Probabilmente il segreto della simpatia che Adriano riscuote tra il pubblico risiede anche in questa sua capacità di autorappresentarsi, impudentemente, come “un ignorante che la sa lunga” un po’ su tutte le materie. Anche se i temi a cui si dedicherà di più saranno sempre due: l’esistenza di Dio e l’importanza di rispettare la Natura. Dio è così importante per Adriano che con Joan Lui (1985) si lancerà in una interpretazione metaforica di Cristo che lo porterà a scimmiottare il Salvatore nel tentativo, come sancì A. Farassino nella sua critica del film, di dar luogo ad “un Jesus Christ ancor più Superstar, un colossal comico-teologico-morale, un Nuovissimo Testamento in edizione accresciuta e aggiornata con capitoli dedicati  alla politica, al terrorismo, alla droga, alla televisione etc. etc.”.
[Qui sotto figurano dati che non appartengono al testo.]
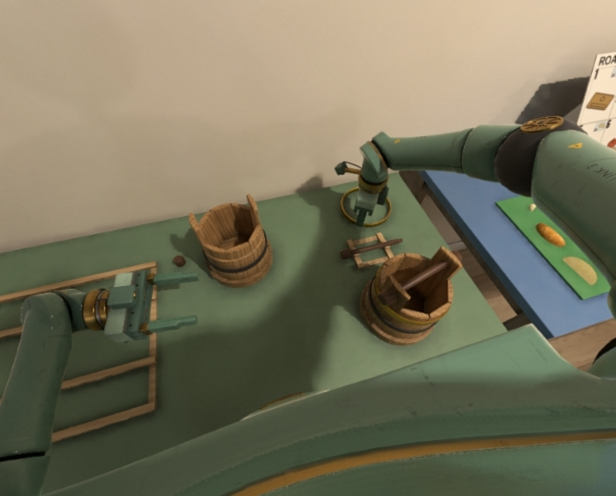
Il surreale discorso portato avanti da Adriano nei suoi film trova un appiglio ed una convalida nell’uso e nella rappresentazione di un tempo dilatato, come spiega ancora Fittante, “i tempi – nelle sue canzoni, nei suoi film, nelle sue performance televisive – (non) rispettano i tempi . Sono dilatati, ricreati, manipolati; frenati o bloccati, fermati. In fondo che cosa rappresenta un rallenty un’accelerazione per un regista  o il rock (il funky, il blues…) per un cantante o un musicista, o l’uso delle mille diavolerie di una videocamera se non l’illusione di eternizzare momenti che si considerano magici irripetibili? Allungare o restringere l’attimo fuggente. Il sogno segreto di ciascun artista”. E questo sogno nei film di Adriano diventa realtà per tutti gli spettatori. Nel momento in cui i personaggi di Adriano esercitano la loro speciale “magia” e, quando meno te lo aspetti, lui prende appunti vocali su un registratore a velocità aumentata (nel thriller soft narrato nell’episodio di Sing Sing chiaramente ispirato a Psyco), si lancia in un inseguimento automobilistico che procede all’indietro, sradica alberi e li trasporta come fossero piume, usa il rallenty o la sovrapposizione dei fotogrammi a scopo narrativo (Innamorato pazzo).

Soprattutto il duo Castellano e Pipolo con Celentano fu in grado di sfornare dunque dei clamorosi successi commerciali, Il bisbetico domato, Innamorato pazzo, Mani di velluto, Asso, Segni particolari: bellissimo, Grand Hotel Excelsior, Il Burbero e Sabato domenica e venerdì, al di là dei limiti ravvisati da tanta critica elitaria, sono film che ancora divertono e hanno qualcosa da dire sul fenomeno Celentano, sull’Italia degli anni ’80 e soprattutto su usi e costumi del nostro Paese negli anni in cui si viveva un costante dualismo tra paninari e colletti bianchi, comunisti e democristiani, maggiorate e mogli. Ed è già solo per questo che ci sentiamo di consigliarne caldamente una (re)visione.